The "City Management" Concept Aggressively Promoted by Certain Local Governments in Recent Years Is the True Mastermind Behind Today's Real Estate Quagmire
In recent years, the concept of "managing the city as a business" has been aggressively promoted. Local governments and real estate developers formed cozy little interest circles, jointly directing a spectacular real estate frenzy. Anyone with half a brain knows that the "city management" concept aggressively promoted by certain local governments is the true mastermind behind today's real estate quagmire.
The real estate industry is probably the one with the most taboos and barriers of any industry. From this, it's not hard to understand why so many senior executives at real estate companies nationwide come from government, land administration, and urban planning departments.
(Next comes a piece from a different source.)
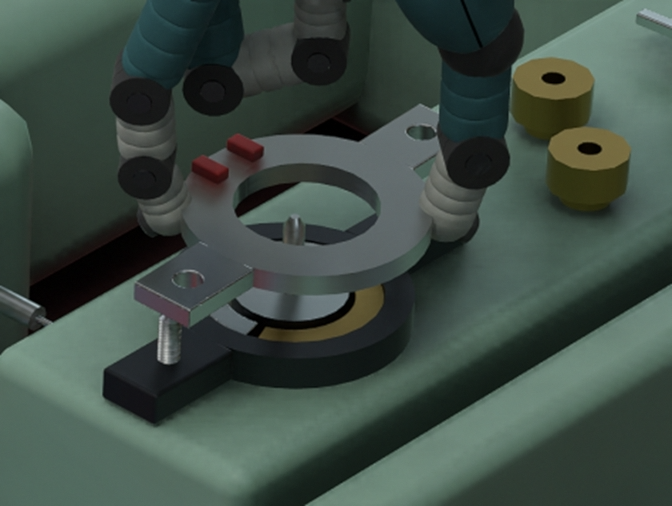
It can be said that not a single real estate developer in the entire country lacks deep and intricate connections with local government, land, and planning departments. These connections form an under-the-table community of interests. As for above-board interests, the "city management" concept also provided local governments with a perfectly respectable excuse to aggressively involve themselves in the distribution of real estate profits.
The so-called "city management" concept, to put it bluntly, is the foundation upon which an interest group scratches each other's backs. To put it harshly, it was precisely because a platform was needed to distribute profits that the "city management" concept was created as a front. Some might say that now all land must be listed publicly, so this kind of collusion will decrease. Anyone who thinks this is extremely ignorant about the industry. It's like gambling — there are ten thousand different games, but only one purpose. Games are played by people, and wherever there are people, there are unwritten rules. The key is whether you're an insider.
The only way to resolve the current real estate quagmire is to have local governments at all levels completely abandon the "city management" concept, thereby minimizing the possibility and impulse for government involvement in real estate interest circles. Then plug the loopholes between primary development and public listing, strictly enforce the entire auction process, and implement a dual-track system for real estate supply. Only then can the problem be solved at its source.